Quality streets

Is the worst council in Britain about to be sorted out? Paul Gosling looks at the revolution that's just beginning in Hackney

Hackney is probably the worst council in Britain. It is the slowest to re-let council homes; it is one of the worst in handling council tax benefit applications; it is one of the slowest to collect council tax and rent; and it is one of the most expensive to run. It also has some of the lowest-performing schools in Britain.

Recent scandals at Hackney are some of the worst that have hit local government in recent years. There is the Mark Trotter affair: a leading Labour Party member and council social worker turned out to be a serial child abuser who eventually died of Aids. For years, some council staff ran a "keys for cash" fraud: council homes were left "unlet" while housing officers rented them out for personal gain.

Then there was the internecine conflict between Hackney's chief officers, only matched by the open warfare which split in two its majority Labour group. One of several outstanding inquiries is dealing with racism allegations. Complaints of nepotism by councillors are legion.

If there were a case study on how not to run a council, it might look very much like Hackney over recent years. You might expect that the Labour Government's commitment to send in "hit squads" to sort out the worst councils would make its first stop at Hackney.

Is it, then, a coincidence that one week after the new government was elected, Hackney announced a complete overhaul of its internal structure? The council says the timing was fortuitous, and that it has spent the last two years getting ready to put an end to what even it admits are bad services.

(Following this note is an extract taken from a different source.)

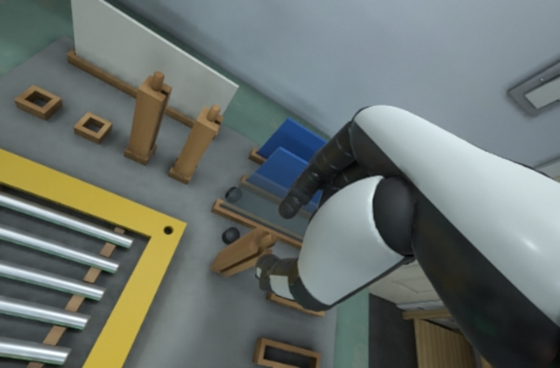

The east London borough will re-launch in September as if it were a new authority, with a new structure and a new team of chief officers, who will have performance targets far in excess of what the citizens of the borough have been used to.

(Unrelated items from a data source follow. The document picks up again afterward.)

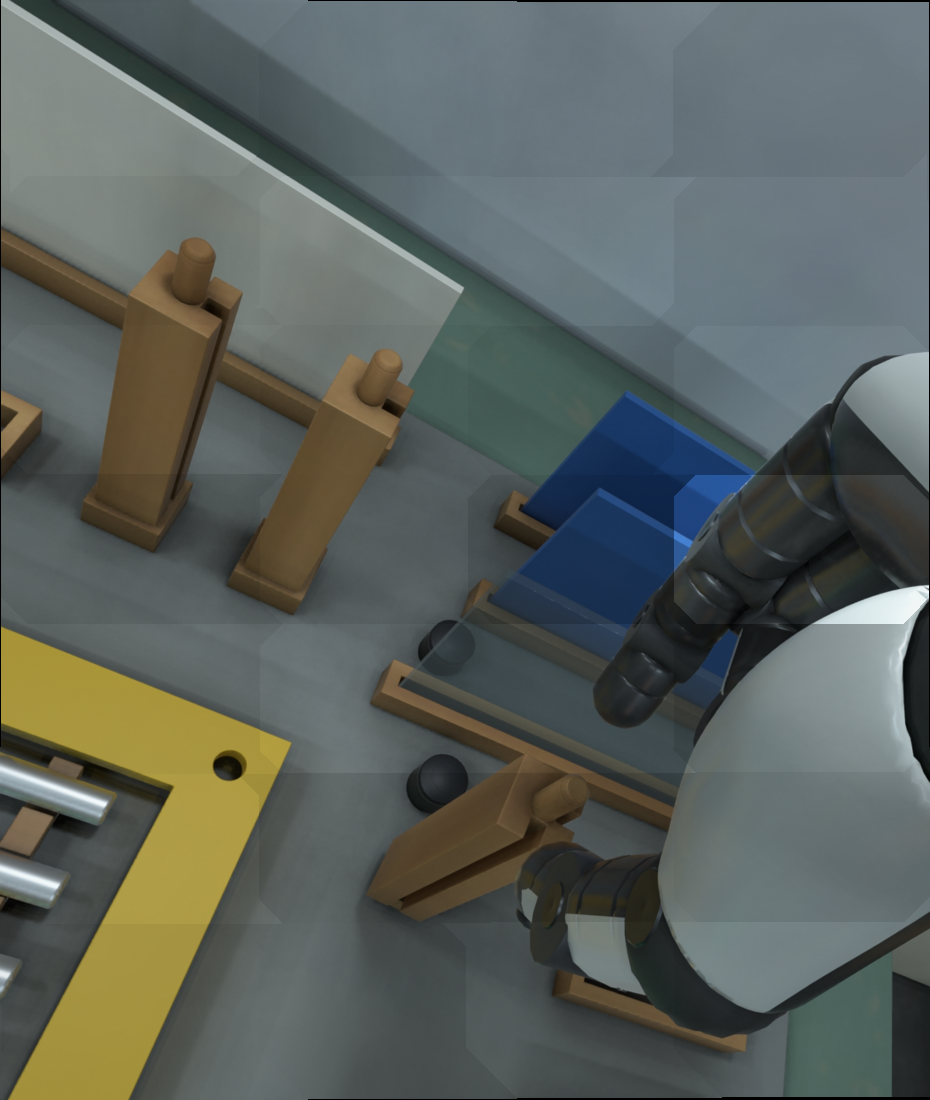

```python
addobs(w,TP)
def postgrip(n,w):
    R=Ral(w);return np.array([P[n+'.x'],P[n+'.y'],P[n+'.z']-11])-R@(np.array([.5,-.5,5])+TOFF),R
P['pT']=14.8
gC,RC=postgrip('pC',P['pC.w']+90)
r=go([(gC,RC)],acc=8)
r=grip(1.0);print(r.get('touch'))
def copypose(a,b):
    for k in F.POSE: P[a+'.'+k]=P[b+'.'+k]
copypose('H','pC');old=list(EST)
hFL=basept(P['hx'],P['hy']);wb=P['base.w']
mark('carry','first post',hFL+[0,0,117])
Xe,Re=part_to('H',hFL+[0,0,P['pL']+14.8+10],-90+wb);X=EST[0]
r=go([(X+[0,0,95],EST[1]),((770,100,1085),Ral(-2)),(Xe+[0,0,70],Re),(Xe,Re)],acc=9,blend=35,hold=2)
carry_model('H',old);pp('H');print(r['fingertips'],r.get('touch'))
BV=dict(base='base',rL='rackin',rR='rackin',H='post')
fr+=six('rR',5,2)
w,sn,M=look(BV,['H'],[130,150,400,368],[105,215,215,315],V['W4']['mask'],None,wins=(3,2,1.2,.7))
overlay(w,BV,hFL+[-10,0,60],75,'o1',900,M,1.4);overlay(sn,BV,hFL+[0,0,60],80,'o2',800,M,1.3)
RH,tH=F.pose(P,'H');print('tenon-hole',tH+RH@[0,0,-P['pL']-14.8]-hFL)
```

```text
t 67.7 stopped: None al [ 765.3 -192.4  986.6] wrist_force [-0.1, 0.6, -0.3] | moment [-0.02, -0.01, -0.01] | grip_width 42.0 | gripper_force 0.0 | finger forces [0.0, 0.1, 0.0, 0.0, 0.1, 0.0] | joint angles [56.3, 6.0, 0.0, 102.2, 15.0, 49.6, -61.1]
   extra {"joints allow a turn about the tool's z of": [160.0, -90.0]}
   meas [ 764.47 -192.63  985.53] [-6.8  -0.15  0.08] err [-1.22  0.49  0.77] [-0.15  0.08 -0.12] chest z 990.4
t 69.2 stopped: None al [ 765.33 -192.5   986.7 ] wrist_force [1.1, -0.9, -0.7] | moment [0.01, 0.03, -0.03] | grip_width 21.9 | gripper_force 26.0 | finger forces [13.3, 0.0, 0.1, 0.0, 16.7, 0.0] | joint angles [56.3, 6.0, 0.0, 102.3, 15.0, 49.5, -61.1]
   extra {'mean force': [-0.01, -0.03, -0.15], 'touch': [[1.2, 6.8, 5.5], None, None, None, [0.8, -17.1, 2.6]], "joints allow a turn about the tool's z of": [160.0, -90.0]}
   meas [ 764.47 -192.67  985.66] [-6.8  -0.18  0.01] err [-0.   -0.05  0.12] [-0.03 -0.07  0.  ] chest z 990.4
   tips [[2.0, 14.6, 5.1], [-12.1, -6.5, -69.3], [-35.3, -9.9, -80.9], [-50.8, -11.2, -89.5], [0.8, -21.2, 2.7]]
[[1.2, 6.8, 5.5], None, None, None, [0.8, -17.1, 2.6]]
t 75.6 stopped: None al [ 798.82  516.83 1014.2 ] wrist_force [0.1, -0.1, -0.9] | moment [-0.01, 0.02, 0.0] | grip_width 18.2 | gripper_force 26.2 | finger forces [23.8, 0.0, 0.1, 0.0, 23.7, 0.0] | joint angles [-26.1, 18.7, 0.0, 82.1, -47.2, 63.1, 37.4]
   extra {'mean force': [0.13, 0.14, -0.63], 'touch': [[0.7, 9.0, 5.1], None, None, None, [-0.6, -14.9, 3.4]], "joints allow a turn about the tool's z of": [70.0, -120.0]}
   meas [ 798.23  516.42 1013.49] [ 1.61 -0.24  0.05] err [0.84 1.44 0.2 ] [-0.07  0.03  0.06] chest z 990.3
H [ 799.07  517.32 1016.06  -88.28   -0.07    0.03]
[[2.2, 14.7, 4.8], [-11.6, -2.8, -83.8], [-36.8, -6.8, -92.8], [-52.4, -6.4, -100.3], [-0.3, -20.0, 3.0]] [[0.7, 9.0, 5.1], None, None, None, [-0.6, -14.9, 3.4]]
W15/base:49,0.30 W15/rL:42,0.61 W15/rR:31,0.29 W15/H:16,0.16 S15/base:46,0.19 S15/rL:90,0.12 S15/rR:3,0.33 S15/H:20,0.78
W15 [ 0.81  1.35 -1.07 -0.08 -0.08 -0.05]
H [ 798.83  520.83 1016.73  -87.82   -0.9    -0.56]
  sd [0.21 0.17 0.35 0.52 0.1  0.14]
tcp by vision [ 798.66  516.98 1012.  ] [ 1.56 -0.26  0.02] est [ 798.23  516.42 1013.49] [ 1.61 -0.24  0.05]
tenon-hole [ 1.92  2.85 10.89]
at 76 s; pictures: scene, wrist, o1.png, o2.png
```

"The big cultural challenge is that an incremental approach of doing slightly better than last year is not good enough," says Tony Elliston, chief executive of Hackney, who gained a reputation of being tough and uncompromising as head of the revolutionised Brent council in north- west London.

"New Hackney" will focus on service standards above all. Performance goals were set in place last week by politicians (there is no overall control - the two largest groups are an official Labour group and an independent Labour group). In the short term the objectives include more than halving the time it takes to let an empty home, and making major improvements in handling housing benefit claims, collecting council tax and rents, and in street lighting.

In the longer term, the council also intends local schools to get much better, "but that takes longer to turn round, and our ability to influence it is not so great under Local Management of Schools," Mr Elliston says.

Hackney's internal structure will change completely, based on the corporate management model adopted by Kirklees in West Yorkshire. Decades of departmentalism are to be broken down by replacing the six departmental directors with four executive directors, who must ensure the authority's strategy is implemented across departments.

Fourteen assistant directors are to be replaced by nine service directors. The service directors will act as commissioners rather than line managers, to underline the purchaser/provider split introduced by compulsory competitive tendering (CCT).

"There is confusion at the moment about who is the client and who is the provider, and the needs of the provider always take priority over the needs of the client," complains Tony Elliston. "We will be splitting the commissioning role from the provider role.

"Most authorities have responded to CCT in a very defensive way. They have tried to keep services in-house, rather than try to improve services. Our basic services are failing. People have to start with a blank sheet of paper."

It may take some time before new legislation can be enacted to allow the Government to intervene in failing councils. John Prescott, Secretary of State for Environment, Transport and the Regions, is likely to be happier using persuasion, and Hackney has just made his job a lot easier.